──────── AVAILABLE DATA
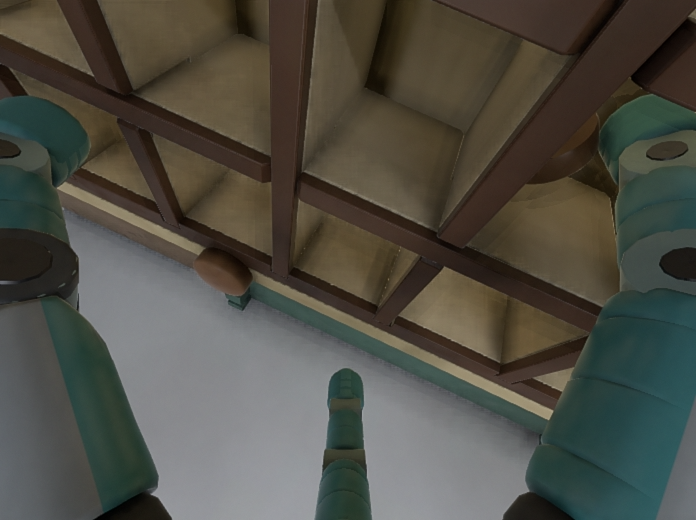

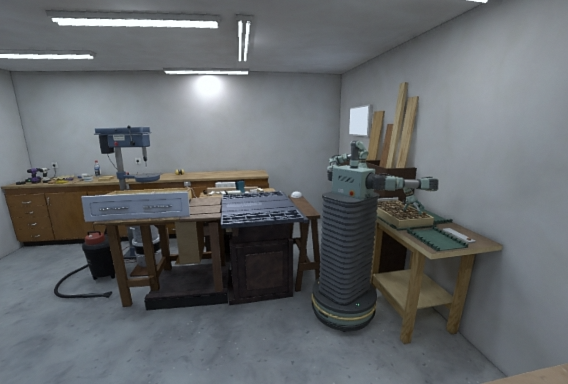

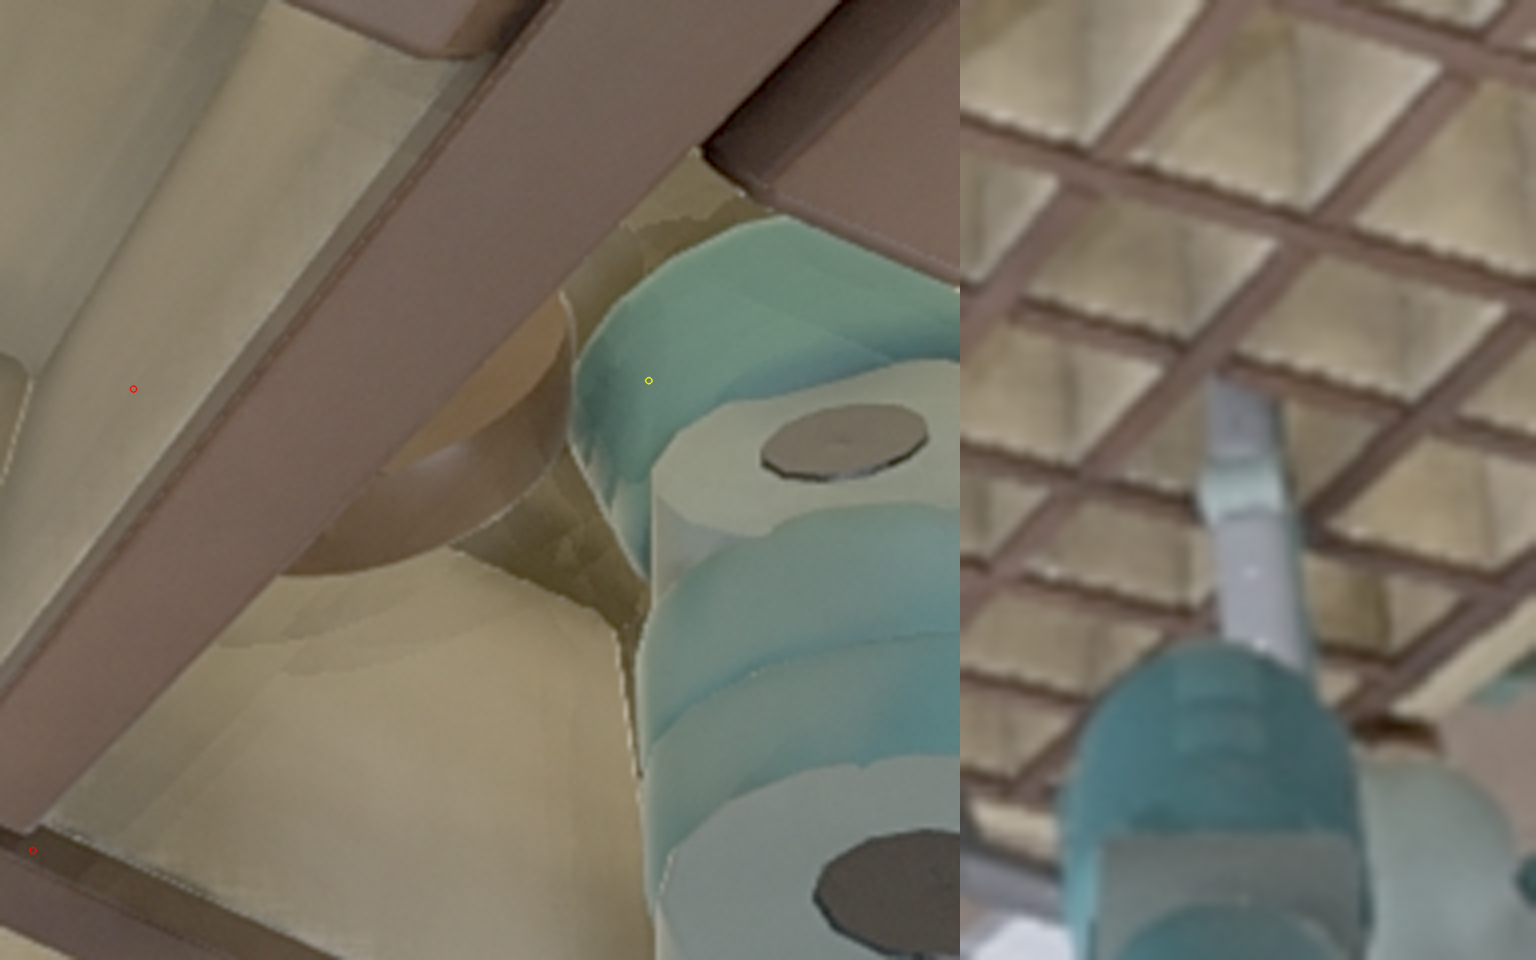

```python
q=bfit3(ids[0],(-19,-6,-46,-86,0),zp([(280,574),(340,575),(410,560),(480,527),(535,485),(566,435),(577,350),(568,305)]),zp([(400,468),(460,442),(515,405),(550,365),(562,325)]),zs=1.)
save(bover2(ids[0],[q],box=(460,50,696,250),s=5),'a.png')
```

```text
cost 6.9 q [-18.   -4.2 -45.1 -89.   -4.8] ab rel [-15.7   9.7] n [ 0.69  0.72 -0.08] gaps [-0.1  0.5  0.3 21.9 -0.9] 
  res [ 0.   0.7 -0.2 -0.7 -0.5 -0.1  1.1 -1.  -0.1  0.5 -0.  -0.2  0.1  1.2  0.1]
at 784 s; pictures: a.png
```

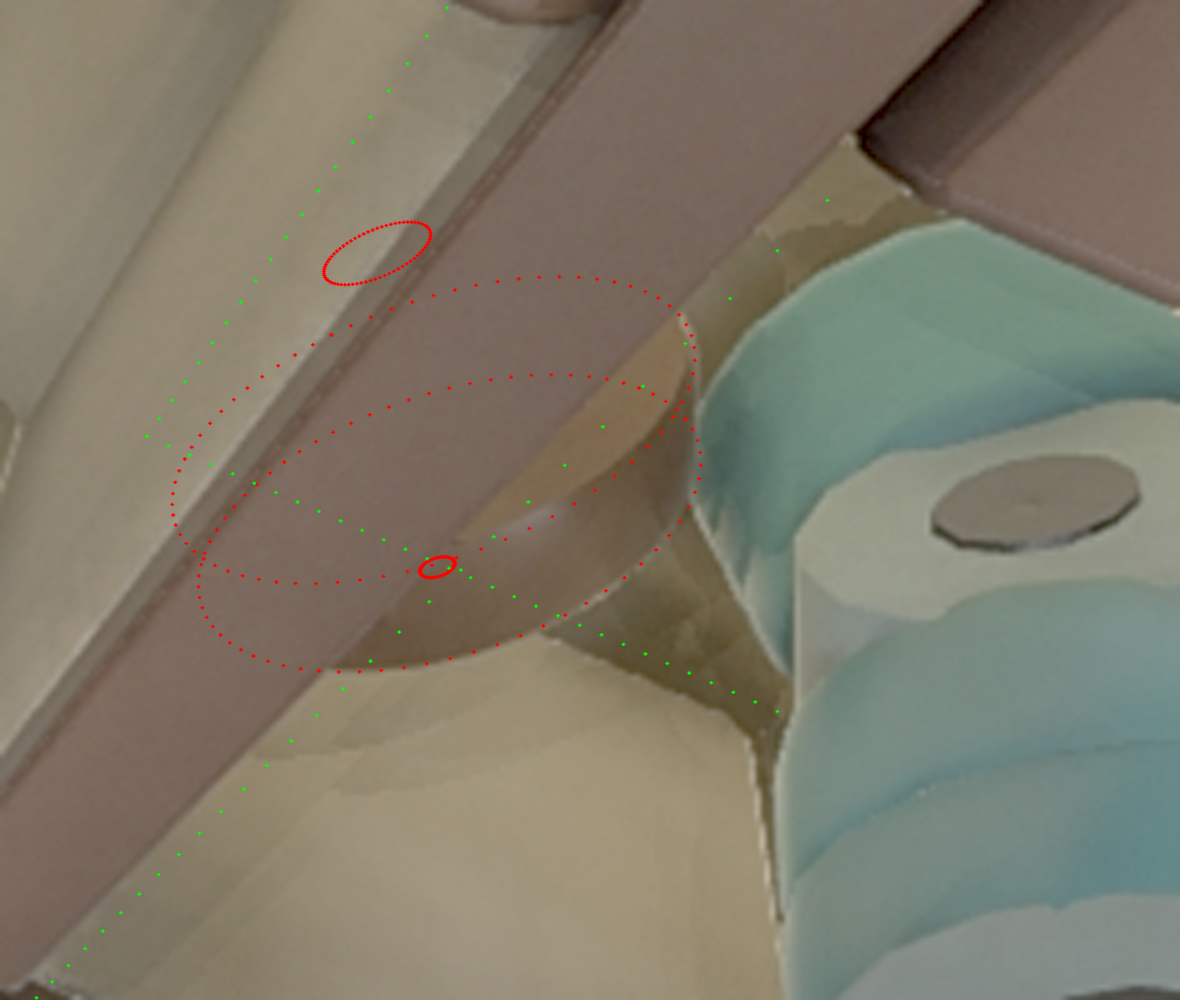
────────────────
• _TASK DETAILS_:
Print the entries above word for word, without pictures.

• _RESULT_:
```python
q=bfit3(ids[0],(-19,-6,-46,-86,0),zp([(280,574),(340,575),(410,560),(480,527),(535,485),(566,435),(577,350),(568,305)]),zp([(400,468),(460,442),(515,405),(550,365),(562,325)]),zs=1.)
save(bover2(ids[0],[q],box=(460,50,696,250),s=5),'a.png')
```

```text
cost 6.9 q [-18.   -4.2 -45.1 -89.   -4.8] ab rel [-15.7   9.7] n [ 0.69  0.72 -0.08] gaps [-0.1  0.5  0.3 21.9 -0.9] 
  res [ 0.   0.7 -0.2 -0.7 -0.5 -0.1  1.1 -1.  -0.1  0.5 -0.  -0.2  0.1  1.2  0.1]
at 784 s; pictures: a.png
```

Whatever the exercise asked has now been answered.